In order for cells removed during a biopsy to be examined, they must be put on a slide, stained, and then looked at under a microscope. Cells are judged based on a number of criteria, including the size and color of the nucleus (the center of the cell that contains DNA), the appearance of the other structures in the cytoplasm (the area between the nucleus and the outer wall of the cell), and the overall size of the cell itself.
A biopsy examines cells under a microscope
For centuries, pathologists (physicians who identify diseases by studying cells and tissues under a microscope) have been trying to predict how cells will behave based on how they appear. We know that cancer occurs when a cell becomes damaged. But this damage does not occur in one step.
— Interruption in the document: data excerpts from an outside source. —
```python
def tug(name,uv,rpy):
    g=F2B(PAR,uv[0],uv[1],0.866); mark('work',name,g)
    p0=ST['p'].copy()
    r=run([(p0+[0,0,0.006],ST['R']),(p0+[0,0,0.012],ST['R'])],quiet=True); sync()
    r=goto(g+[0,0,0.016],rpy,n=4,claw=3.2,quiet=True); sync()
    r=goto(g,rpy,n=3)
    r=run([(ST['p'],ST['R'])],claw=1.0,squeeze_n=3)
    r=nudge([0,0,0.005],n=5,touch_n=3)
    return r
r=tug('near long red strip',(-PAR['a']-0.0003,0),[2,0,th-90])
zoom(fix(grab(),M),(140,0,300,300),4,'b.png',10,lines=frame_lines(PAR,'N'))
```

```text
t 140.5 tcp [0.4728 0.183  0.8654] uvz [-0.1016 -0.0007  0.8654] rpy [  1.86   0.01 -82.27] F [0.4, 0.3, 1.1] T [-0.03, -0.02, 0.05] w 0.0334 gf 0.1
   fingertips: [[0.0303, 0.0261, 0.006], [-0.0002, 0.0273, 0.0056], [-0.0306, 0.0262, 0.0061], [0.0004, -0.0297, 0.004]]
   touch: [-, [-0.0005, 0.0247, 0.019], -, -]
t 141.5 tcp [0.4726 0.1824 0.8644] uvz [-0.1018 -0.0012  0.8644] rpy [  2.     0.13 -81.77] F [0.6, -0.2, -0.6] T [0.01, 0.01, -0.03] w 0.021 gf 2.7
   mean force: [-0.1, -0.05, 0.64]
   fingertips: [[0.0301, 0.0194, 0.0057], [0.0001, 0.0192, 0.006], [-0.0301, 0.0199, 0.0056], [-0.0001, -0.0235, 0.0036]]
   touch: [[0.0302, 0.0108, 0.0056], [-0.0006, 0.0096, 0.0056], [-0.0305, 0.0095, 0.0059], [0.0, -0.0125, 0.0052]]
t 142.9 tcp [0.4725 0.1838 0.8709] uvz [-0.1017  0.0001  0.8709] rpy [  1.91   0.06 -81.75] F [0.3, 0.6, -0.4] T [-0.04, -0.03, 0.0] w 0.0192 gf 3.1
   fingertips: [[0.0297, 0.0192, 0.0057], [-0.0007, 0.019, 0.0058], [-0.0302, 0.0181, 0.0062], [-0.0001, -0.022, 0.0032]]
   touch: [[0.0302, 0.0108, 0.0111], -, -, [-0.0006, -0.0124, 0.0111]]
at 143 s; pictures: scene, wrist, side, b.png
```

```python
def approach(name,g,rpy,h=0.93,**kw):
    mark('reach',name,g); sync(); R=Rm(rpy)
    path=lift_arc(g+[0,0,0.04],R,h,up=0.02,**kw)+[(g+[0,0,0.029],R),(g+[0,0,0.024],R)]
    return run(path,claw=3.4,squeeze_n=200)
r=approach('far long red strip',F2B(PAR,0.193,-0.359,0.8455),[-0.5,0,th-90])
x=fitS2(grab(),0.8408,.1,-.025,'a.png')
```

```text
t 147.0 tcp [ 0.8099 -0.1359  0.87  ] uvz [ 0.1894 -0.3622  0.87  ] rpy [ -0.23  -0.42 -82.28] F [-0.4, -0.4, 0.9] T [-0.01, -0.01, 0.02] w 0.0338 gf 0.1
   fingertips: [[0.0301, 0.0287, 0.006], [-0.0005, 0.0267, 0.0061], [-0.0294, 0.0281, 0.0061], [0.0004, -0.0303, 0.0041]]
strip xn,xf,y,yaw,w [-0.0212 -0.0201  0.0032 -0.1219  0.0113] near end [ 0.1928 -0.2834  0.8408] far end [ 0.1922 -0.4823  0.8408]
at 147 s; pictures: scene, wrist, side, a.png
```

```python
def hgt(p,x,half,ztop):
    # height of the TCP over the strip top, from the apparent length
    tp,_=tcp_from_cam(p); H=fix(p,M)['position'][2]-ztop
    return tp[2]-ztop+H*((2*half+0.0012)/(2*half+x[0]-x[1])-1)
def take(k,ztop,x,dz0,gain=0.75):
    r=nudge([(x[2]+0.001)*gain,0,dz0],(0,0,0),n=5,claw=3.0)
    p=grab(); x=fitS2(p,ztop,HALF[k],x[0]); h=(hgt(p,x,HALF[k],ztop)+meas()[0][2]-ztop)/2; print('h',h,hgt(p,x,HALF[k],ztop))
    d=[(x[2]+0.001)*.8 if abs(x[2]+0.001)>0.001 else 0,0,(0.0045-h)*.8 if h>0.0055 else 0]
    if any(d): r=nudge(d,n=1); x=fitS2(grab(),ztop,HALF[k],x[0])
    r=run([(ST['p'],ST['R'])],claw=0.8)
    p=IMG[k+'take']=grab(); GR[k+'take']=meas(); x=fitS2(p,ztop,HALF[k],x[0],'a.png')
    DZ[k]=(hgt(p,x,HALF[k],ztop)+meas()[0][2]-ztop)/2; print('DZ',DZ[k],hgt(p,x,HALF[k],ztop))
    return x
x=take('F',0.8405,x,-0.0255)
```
Instead, it takes a series of “mistakes” for a cell to be transformed from a normal cell into a cancer cell, which has the ability to grow uncontrollably and to live outside the organ where it started.
Because our bodies make hundreds of millions of new cells every second, there are billions of opportunities each day for mistakes to occur in the genetic code inside a cell’s DNA. Most of the time our bodies are able to find and repair or destroy these mistakes, but not always. Some mistakes slip by. And when the cells that carry a genetic mistake reproduce, they are prone to make more genetic mistakes. These mistakes in the genetic code inside the DNA can be reflected in the appearance of the cell, making it look abnormal.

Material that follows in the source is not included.